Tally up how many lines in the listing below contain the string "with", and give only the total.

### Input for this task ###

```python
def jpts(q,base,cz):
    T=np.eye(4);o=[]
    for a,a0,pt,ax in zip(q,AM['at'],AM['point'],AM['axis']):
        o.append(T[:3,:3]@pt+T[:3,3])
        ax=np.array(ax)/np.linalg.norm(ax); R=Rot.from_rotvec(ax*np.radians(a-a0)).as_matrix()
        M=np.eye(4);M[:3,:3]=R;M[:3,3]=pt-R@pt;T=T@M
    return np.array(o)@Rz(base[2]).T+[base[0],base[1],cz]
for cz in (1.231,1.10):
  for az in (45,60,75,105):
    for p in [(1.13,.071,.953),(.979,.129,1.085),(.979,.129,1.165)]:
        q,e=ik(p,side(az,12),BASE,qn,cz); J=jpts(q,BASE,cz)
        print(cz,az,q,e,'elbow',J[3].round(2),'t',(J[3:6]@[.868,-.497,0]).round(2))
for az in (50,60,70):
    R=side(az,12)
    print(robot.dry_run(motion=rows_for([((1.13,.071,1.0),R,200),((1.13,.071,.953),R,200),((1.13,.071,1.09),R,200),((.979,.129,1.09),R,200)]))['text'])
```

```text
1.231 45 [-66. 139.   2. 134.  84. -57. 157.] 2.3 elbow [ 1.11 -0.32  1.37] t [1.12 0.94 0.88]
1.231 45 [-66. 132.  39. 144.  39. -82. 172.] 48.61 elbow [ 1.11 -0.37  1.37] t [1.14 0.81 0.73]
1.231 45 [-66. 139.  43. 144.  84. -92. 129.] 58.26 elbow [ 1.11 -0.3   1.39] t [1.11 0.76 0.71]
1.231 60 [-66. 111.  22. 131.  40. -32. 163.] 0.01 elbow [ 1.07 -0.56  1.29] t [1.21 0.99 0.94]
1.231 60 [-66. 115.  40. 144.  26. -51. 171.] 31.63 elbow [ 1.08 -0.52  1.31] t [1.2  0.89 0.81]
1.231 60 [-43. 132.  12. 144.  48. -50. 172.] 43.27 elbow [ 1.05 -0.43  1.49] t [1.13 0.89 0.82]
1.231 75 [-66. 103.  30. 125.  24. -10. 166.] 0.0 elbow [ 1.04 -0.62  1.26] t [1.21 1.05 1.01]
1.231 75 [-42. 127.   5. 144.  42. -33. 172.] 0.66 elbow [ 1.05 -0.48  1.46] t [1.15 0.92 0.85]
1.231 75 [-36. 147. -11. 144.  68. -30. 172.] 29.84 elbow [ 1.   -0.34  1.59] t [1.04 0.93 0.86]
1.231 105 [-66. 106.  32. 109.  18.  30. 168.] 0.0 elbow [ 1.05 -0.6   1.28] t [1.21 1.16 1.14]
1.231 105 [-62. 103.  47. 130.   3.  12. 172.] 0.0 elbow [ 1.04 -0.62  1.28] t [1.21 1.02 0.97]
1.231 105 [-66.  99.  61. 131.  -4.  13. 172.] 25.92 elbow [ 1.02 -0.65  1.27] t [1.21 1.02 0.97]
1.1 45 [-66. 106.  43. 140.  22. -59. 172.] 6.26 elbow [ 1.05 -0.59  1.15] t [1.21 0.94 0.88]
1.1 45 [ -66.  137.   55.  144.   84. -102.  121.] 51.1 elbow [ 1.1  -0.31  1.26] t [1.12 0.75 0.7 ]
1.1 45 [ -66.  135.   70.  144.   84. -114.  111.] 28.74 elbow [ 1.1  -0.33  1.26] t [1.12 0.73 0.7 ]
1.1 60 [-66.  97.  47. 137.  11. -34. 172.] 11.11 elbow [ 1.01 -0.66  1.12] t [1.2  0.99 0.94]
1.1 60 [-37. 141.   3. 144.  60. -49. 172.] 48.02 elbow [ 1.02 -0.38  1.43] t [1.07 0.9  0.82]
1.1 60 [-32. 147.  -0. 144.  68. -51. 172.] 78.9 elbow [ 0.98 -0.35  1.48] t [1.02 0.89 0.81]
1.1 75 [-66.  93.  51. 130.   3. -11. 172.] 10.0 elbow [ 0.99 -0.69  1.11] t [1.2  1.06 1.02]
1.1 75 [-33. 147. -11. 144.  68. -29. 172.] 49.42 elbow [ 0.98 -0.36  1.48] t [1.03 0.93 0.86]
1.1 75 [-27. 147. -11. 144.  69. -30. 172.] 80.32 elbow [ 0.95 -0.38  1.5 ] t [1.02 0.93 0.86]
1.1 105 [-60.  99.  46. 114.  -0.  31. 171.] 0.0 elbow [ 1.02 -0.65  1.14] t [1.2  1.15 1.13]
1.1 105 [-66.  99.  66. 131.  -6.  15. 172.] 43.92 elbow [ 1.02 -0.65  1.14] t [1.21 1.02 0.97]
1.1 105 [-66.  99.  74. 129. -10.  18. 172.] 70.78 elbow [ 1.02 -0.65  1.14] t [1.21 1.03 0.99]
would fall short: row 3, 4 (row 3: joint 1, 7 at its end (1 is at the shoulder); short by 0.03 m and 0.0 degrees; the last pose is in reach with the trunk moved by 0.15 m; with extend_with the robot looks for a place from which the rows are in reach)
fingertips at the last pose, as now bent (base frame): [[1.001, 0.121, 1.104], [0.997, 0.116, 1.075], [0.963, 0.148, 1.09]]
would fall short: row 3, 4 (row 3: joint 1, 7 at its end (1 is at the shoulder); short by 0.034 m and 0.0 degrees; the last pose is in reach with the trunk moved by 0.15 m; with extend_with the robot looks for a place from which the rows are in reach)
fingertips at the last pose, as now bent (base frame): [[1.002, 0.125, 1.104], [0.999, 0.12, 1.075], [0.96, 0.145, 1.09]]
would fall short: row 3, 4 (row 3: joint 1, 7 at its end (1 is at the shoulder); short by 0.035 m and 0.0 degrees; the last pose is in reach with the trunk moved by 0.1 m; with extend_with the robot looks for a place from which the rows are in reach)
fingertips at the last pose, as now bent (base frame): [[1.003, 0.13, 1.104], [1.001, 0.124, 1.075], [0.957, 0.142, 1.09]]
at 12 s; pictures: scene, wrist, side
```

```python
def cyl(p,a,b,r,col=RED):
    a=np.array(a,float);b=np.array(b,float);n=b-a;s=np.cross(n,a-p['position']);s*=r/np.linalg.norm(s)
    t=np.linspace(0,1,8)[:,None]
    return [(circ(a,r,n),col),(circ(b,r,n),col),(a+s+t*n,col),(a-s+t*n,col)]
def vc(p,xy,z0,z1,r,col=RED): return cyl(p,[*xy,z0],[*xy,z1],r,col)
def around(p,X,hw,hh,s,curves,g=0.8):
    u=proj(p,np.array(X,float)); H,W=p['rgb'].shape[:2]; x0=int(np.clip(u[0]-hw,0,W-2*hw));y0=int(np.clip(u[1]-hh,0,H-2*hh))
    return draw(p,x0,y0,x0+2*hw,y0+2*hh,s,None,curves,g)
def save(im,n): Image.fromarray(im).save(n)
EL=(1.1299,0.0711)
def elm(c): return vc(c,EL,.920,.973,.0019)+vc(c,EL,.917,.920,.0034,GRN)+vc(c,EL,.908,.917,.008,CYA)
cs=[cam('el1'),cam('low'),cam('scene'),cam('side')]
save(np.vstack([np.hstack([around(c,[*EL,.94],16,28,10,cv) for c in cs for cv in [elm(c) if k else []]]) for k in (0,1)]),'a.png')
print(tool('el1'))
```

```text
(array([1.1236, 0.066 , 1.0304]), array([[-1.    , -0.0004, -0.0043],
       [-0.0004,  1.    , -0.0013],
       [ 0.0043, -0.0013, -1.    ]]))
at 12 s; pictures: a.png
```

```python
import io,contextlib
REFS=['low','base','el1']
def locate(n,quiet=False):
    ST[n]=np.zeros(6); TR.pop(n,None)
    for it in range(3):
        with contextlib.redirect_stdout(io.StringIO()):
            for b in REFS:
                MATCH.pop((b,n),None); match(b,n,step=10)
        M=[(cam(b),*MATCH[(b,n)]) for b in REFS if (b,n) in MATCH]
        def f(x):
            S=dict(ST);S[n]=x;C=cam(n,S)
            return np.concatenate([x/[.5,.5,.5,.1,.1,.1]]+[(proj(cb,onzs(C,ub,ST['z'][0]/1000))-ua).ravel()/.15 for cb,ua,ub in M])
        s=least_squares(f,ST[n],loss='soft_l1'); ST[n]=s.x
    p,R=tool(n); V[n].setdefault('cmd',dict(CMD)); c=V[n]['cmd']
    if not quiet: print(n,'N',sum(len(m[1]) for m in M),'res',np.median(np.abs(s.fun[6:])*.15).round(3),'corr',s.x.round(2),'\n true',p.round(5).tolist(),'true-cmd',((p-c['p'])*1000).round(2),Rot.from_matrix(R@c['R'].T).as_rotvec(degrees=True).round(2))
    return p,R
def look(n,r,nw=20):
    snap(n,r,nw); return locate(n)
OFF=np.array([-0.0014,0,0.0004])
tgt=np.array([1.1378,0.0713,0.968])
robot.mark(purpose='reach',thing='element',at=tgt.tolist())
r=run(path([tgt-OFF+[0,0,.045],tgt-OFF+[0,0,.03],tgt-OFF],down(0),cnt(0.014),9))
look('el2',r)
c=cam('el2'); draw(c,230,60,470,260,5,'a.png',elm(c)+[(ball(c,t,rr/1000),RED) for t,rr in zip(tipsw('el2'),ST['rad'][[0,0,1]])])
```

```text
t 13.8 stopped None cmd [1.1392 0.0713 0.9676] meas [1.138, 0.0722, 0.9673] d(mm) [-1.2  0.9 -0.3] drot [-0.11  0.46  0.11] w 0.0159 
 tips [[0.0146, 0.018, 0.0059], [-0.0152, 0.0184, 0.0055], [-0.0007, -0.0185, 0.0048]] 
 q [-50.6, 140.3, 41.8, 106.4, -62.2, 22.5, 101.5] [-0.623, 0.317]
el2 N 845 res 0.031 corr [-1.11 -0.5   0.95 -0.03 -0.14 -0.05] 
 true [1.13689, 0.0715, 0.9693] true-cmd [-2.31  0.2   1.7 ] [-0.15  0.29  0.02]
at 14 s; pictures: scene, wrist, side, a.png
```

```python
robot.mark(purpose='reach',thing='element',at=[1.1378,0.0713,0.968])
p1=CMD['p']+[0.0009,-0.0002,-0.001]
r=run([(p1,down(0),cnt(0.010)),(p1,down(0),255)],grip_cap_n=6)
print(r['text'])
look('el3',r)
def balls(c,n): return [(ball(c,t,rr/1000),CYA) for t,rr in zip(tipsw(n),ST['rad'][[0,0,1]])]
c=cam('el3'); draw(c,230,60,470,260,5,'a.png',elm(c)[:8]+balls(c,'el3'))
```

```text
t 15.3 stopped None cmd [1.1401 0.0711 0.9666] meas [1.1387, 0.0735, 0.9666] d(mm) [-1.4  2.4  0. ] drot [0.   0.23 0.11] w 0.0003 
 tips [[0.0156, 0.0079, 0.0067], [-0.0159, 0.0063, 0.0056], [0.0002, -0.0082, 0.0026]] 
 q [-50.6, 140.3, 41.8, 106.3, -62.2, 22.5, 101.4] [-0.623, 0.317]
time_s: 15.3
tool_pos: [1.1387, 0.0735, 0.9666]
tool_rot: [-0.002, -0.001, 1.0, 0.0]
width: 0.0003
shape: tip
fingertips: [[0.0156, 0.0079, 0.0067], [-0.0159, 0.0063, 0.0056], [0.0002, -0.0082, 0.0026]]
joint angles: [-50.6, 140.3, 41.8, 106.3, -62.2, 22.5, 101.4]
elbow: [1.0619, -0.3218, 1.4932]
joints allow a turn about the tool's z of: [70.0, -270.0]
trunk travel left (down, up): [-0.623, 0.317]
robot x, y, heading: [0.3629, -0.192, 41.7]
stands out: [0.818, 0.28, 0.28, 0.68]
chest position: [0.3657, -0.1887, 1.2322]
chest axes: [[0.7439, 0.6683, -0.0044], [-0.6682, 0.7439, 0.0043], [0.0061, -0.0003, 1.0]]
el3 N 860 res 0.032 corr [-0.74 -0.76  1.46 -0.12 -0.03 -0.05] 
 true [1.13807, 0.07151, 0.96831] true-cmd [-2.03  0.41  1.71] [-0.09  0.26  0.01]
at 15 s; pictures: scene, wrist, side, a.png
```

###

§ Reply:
4